Figure 2: SmartReflex technology.

SmartReflex technologies are comprised of three facets: first, silicon intellectual property (IP); second, techniques that can be applied at the SOC design level; and last, system software that manages many of the hardware-enabled SmartReflex technologies, which interface seamlessly to other power management techniques based in operating systems (OS) or third-party software subsystems (see Figure 2). SmartReflex technologies cross many of the traditional boundary lines such as the distinction between processing cores. First- and second-generation power management solutions were, by and large, vendor-specific and limited in their scope. They could only be applied to certain functional blocks or specific cores. As a result, they only addressed a small portion of the device's power budget. In contrast, SmartReflex technologies support multiple cores, hardware accelerators, functional blocks, peripherals and other system components. In addition, SmartReflex system-level technologies are open to OS-based and high level power management algorithms so that a collaborative and co-operative environment with regards to power and performance can be developed.

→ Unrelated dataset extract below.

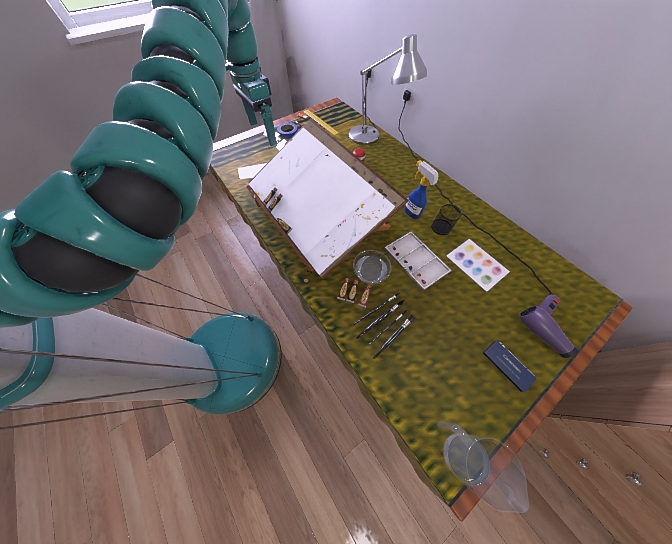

Of course, such a powerful technology solves many problems of power management at system level. A radio interface driven and application optimized high-level algorithm will perfectly complement such a technology and build a strong and effective power management system. For example, a methodology can be developed for GSM phones where modem specific hardware domains will go idle when the phone is in "GSM idle" mode and will come back to active state when the phone will enter into "GSM dedicated" mode. Dependeing on the radio interface and applications (for example, Camera Preview or MP3 player) requirements various sleep states can be defined. An efficient state transition logic with such states defined coupled with a system-level foundation like TI's SmartReflex can solve many power management problems and provide system designers a peace of mind.